I think that the English sentence
Everyone admires someone who works hard.
...has two plausible, but non-equivalent, translations into predicate logic. Here they are:
$$ \forall x \, \forall y \, (Wy \rightarrow Axy )$$ $$ \forall x \, \exists y \, (Wy \; \wedge \; Axy )$$
...where $Wy$ says that "$y$ works hard" and $Axy$ says that "$x$ admires $y$".
The first translation interprets the original sentence as saying that every person $x$ admires any person $y$ who works hard. In other words: working hard guarantees universal admiration.
The second translation, on the other hand, interprets the original sentence as saying that, for every person $x$ there is at least one person $y$ such that (1) $y$ works hard and (2) $x$ admires $y$. IOW, it reads the original sentence as asserting the (rather curious) fact that not only each person admires a non-empty collection of people, but that among these objects of admiration there always happens to be at least one person who works hard.

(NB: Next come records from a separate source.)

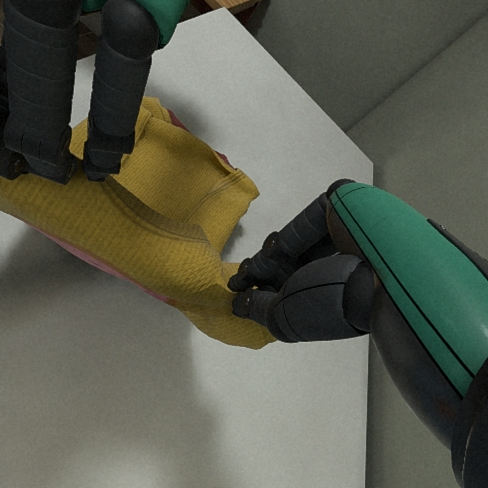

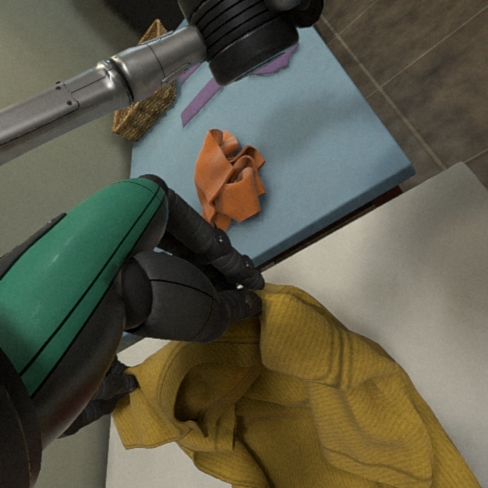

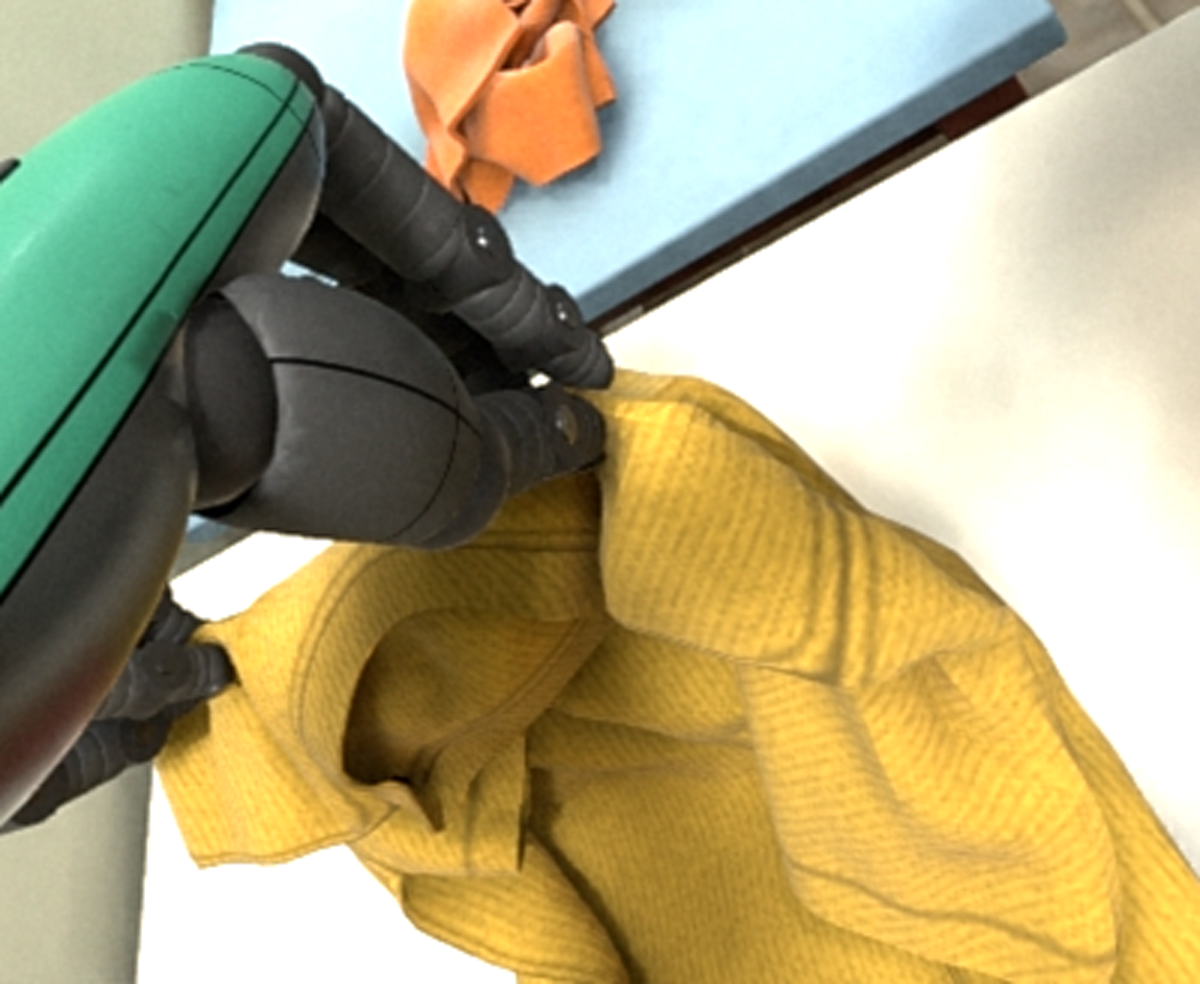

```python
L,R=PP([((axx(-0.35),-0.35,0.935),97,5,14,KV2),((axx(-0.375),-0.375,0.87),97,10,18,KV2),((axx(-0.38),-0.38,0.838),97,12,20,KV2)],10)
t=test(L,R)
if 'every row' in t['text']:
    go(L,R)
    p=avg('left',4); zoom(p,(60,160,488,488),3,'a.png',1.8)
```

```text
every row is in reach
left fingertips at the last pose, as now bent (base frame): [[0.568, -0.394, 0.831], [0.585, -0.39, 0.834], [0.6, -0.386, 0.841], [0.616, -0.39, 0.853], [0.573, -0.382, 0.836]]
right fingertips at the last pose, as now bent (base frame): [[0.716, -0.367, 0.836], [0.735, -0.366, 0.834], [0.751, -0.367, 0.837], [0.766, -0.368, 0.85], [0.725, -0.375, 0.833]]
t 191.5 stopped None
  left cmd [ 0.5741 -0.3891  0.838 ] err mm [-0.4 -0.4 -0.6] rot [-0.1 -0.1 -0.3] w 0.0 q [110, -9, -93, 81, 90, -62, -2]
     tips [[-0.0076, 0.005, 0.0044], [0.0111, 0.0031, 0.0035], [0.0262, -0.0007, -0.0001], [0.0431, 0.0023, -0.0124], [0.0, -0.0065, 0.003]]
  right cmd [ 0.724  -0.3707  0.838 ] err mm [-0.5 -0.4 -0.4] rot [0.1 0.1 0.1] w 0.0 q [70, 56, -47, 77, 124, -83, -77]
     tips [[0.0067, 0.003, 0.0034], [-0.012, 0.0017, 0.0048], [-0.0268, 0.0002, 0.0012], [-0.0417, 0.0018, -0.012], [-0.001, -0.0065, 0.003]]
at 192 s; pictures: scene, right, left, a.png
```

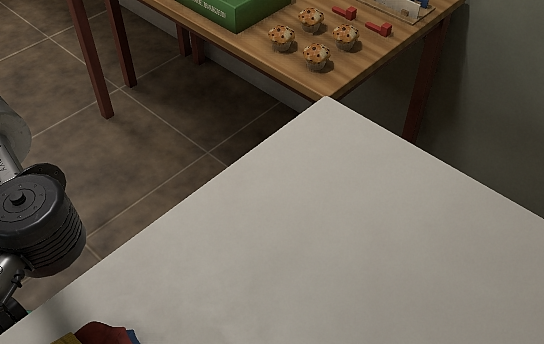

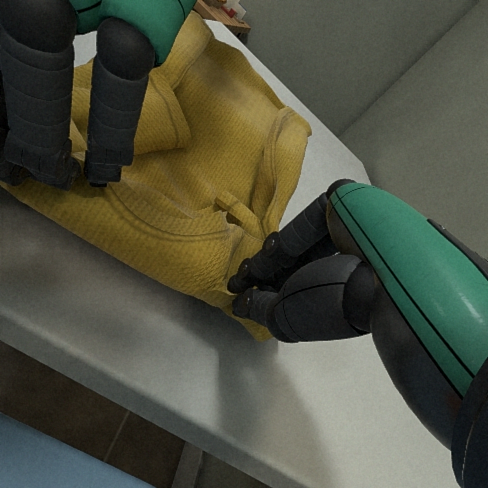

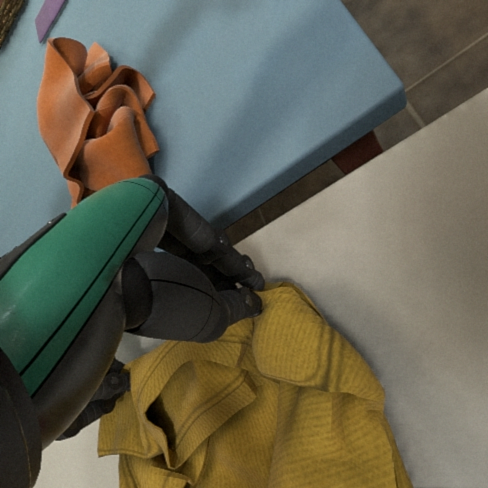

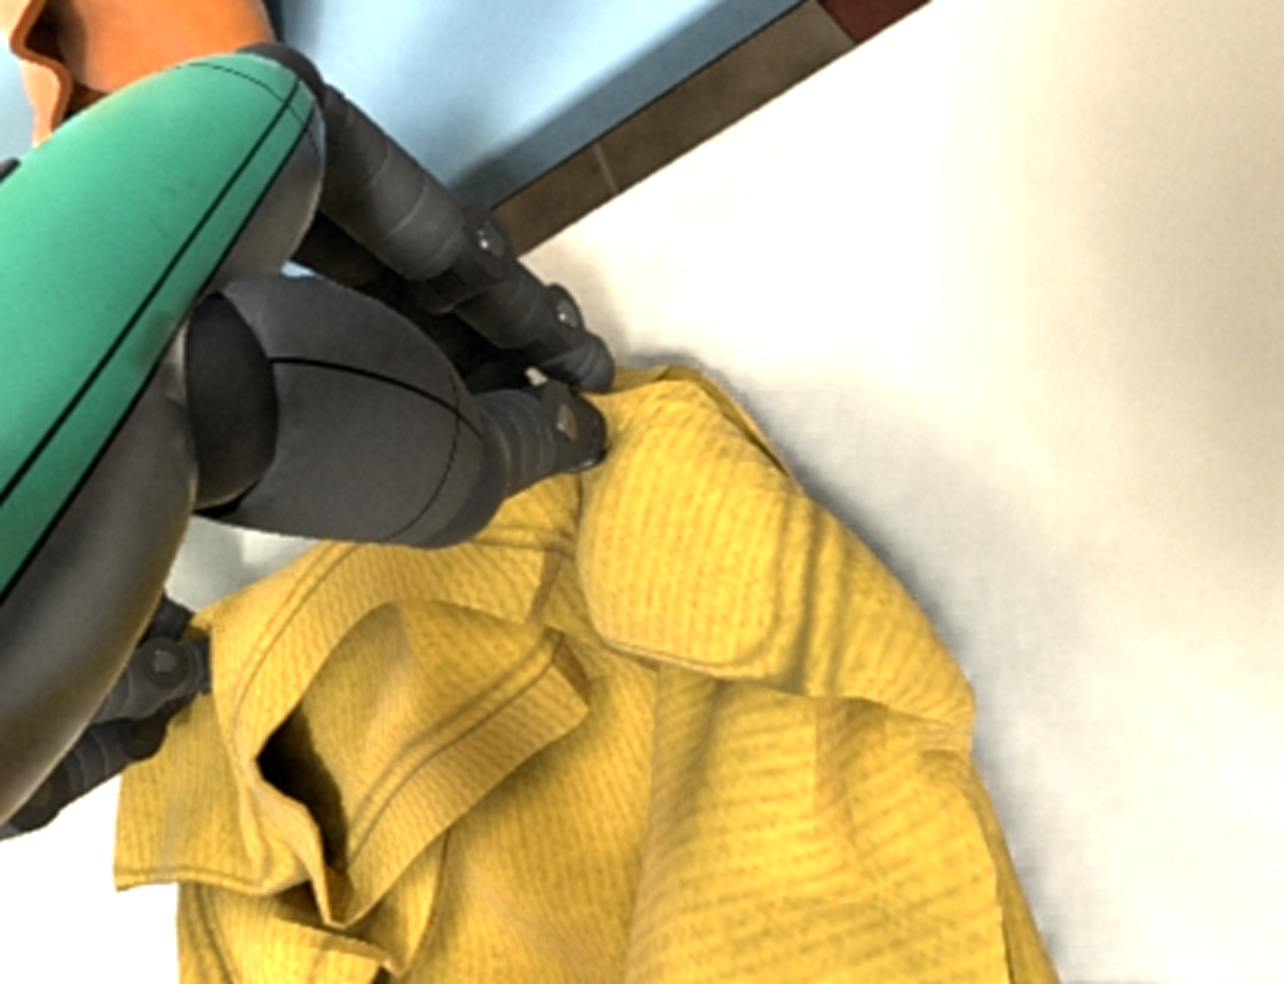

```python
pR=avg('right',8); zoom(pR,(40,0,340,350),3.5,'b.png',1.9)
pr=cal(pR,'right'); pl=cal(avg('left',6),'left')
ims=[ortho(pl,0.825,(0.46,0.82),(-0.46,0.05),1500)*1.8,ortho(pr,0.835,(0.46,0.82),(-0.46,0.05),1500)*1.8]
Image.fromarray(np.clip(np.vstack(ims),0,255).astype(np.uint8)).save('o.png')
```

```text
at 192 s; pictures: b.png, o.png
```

I find the first interpretation far more natural than the second one, hence I was shocked to discover that my textbook mentions only the second one.
Neither I nor the author of my textbook is a native speaker of English, so I thought I'd ask for other opinions.
If my analysis is correct, is this particular source of ambiguity well known? IOW, does it have a name that one could Google for?
BTW, my preferred translation (i.e. the first one) derives from common colloquial expressions of the form
You have to admire someone who $Z$.
...where $Z$ stands for a conduct or deed that is so laudable that it simply renders admiration unavoidable, so much so, in fact, that one could safely assert the universal rule:
Everyone admires someone who $Z$.
Granted, this interpretation becomes less and less compelling in the measure that $Z$ becomes unimpressive. E.g.
Everyone admires someone who goes to work after highschool in order to put his younger siblings through college.
...sounds to me like it can admit only the first translation, whereas
Everyone admires someone who has ten toes.
...sounds to me absurd enough to admit either translation.
The case of $Z$ = "works hard", may be somewhere in-between. (After all, there people who rather look down on hard work as a sign of stupidity.)